2007年問題

 最近2007年問題という言葉をよく耳にする。
 2007年から、1947年前後に生まれたいわゆる「団塊の世代」が60歳に到達し始める。   
 内閣府の「高齢社会白書」によると、現在、日本の企業の約9割が定年制を定めており、うち大半は定年年齢を60歳に定めている(65歳定年企業は6.5%に留まる)ため、仮に企業の定年制度が現状のままなら2007年から2010年にかけて大量の定年退職者が出ることになる。それが「2007年問題」だ(http://www8.cao.go.jp/kourei/whitepaper/w-2005/zenbun/17index.html)。
 日本はここ数年、「2007年問題」 と「超高齢社会」(4人に1人が65歳以上の社会、日本では2015年に到来すると予測されている。)に対応すべく、諸制度や社会の仕組みを変えてきつつあるが、現実的に人口減社会に突入するといった事象に直面しないと、それこそお尻に火がついてみないとなかなか世間では注目されない傾向にある。
 その一つに、平成16年6月に成立し、この18年4月から施行される「高年齢者等の雇用の安定等に関する法律の一部を改正する法律」、通称「改正高年齢者雇用安定法」がある。   
 昨日の読売新聞朝刊でも取り上げられていた。
 法は、企業に対し平成25年4月1日までに「①定年年齢を65歳に引き上げる」か、「②定年を廃止する」か、あるいは「③定年退職者のうち希望者を嘱託等の身分で引き続き雇用する継続雇用制度を導入する」か、いずれかの対策を採ることを義務づけ、少なくとも年金支給開始年齢までは働き続けることができることを法制化ししている。
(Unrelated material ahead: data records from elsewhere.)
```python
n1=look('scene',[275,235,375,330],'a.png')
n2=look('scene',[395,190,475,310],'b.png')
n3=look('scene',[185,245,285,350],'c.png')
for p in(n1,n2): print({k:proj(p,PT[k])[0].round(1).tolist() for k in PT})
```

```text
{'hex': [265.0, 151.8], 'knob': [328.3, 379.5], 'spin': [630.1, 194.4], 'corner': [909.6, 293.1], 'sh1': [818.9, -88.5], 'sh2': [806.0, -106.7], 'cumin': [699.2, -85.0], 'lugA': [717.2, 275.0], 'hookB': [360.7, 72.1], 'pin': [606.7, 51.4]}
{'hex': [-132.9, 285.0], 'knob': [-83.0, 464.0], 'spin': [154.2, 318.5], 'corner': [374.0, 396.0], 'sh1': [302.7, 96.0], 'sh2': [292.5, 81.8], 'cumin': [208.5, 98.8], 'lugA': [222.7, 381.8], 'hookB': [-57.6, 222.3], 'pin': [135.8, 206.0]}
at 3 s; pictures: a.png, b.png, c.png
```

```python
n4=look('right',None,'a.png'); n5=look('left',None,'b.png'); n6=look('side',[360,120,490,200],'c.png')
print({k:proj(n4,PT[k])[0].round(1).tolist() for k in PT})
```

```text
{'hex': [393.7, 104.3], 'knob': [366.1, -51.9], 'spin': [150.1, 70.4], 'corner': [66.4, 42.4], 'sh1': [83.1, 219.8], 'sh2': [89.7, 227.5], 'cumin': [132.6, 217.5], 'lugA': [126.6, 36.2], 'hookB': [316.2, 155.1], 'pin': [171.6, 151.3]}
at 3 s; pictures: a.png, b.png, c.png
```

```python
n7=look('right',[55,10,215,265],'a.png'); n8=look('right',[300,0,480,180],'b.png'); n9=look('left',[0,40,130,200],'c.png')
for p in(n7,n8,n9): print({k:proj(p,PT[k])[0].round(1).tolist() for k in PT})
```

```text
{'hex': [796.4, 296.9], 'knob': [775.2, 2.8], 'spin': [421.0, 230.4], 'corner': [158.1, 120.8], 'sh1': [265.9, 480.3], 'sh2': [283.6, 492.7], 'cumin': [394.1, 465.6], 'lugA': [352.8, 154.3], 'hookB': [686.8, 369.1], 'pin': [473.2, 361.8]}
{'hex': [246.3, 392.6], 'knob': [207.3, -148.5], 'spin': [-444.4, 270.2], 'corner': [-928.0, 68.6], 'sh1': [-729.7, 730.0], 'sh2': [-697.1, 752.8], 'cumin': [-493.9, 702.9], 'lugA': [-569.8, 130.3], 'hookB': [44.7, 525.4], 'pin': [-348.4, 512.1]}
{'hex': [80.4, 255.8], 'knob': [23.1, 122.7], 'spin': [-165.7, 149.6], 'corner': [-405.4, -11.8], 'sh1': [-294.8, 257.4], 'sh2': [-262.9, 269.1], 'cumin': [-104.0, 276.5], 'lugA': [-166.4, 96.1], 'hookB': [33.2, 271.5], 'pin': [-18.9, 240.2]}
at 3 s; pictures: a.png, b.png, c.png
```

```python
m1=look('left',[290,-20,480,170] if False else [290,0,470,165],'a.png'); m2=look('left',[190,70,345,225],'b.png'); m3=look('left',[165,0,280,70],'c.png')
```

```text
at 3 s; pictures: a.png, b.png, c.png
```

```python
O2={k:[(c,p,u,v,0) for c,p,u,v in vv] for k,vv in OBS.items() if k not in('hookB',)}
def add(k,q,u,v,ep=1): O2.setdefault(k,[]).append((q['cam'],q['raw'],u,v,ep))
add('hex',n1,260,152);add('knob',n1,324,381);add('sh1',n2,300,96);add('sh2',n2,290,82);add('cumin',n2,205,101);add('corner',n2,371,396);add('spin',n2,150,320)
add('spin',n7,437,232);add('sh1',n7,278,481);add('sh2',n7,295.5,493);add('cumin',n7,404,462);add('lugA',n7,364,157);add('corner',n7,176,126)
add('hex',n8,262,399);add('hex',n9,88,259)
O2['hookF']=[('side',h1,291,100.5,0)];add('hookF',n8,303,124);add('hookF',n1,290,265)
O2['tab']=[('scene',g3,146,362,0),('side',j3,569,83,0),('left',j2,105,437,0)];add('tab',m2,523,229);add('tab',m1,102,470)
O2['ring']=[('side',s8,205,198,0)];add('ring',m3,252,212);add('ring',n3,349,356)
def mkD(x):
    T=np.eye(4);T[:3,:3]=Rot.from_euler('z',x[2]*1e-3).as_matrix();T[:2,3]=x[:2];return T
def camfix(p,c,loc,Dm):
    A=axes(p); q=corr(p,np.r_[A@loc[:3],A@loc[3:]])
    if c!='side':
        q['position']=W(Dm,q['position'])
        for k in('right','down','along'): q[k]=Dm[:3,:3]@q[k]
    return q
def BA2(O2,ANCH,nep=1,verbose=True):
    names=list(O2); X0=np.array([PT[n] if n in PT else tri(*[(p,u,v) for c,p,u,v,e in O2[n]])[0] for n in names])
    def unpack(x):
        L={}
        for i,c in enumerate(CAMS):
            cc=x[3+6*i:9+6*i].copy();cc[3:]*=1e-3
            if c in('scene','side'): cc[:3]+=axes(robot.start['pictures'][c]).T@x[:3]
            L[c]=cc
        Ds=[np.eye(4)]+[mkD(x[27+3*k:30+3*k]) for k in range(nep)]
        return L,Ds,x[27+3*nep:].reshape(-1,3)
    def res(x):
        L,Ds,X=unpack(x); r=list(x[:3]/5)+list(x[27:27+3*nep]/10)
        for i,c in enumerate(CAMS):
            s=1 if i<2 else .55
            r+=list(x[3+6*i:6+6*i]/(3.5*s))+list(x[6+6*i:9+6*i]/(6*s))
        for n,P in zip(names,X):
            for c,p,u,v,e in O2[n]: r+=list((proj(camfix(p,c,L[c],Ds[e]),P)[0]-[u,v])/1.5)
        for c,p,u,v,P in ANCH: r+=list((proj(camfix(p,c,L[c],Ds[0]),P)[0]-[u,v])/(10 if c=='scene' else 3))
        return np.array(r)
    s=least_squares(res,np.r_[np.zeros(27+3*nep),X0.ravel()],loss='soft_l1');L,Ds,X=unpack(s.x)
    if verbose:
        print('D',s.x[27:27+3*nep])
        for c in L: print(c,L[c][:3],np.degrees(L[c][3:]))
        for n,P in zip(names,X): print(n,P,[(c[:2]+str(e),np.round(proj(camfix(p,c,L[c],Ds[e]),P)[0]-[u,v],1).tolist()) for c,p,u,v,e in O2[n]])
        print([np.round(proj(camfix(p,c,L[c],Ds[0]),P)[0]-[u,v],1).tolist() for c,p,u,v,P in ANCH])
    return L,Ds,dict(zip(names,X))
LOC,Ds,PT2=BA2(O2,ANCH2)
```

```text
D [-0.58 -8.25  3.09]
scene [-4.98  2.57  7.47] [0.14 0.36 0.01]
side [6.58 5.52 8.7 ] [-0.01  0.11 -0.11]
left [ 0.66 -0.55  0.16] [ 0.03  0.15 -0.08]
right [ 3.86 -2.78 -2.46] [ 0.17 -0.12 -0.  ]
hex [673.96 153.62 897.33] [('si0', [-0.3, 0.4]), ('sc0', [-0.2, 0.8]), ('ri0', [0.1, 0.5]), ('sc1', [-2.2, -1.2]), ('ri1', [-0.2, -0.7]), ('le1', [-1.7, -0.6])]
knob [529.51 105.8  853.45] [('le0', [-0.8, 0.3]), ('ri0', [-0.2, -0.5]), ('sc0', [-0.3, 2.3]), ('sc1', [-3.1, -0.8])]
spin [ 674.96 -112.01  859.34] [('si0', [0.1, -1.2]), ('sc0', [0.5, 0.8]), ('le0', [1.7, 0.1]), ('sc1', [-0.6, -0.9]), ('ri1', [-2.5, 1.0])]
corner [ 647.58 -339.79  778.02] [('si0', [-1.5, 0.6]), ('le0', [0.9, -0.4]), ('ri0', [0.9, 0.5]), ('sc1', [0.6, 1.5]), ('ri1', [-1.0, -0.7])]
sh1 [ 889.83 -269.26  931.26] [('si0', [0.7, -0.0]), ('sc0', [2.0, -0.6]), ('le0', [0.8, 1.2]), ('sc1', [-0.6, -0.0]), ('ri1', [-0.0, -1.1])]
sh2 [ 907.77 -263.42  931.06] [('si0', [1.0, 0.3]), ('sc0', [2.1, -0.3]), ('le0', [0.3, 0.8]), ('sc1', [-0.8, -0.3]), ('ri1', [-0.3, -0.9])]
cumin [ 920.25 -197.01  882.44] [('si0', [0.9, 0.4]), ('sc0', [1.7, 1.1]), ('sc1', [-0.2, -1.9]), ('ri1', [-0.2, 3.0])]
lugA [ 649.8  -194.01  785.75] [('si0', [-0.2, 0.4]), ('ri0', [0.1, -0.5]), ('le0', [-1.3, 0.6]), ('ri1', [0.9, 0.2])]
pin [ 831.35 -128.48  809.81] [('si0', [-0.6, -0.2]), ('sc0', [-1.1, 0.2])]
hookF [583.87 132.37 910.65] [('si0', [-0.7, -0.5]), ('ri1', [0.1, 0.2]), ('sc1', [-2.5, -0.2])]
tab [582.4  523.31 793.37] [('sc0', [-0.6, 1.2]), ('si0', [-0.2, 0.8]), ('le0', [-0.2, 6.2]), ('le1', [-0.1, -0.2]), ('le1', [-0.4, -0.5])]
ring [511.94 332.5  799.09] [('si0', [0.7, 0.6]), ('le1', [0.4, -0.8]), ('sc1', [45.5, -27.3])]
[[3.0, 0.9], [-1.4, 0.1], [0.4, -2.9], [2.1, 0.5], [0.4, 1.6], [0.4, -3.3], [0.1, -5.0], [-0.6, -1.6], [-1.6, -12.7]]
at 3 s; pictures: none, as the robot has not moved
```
 厚生労働省は、雇用の安定面から①や②の選択肢を採る企業が増えることを期待するも、厚労省が社員300人以上の企業を対象に行った調査では、①か②を選んだ企業は、6.4%、大半は労使協定で基準を設ければ対象者を選別できる③で対応すると答えているという。
 一方、全従業者数全体の70%が勤務する中小企業では、改正の周知が不十分との課題も指摘されているという。
 2007年問題で喪失する恐れのある技術やノウハウはたくさんあるだろうし、やる気のある高年齢者の雇用の法的安定性を確保することも必要だ。年齢に関係なく意欲と能力を持った人が働ける環境を整備することは、労働力人口が減少すると言われる中では当然必要なことである。だからと言って、職業観、人生観はあくまで人それぞれゆえ個人差がある、労働者からすれば、画一的に65歳で縛られることに抵抗を示す者もいるだろうし、雇用者からすれば、クビにしたい社員まで法で守る必要はないと考えるのも至極当然だろう。
 本法が真のニーズに答えられるように運用されることを切に望む。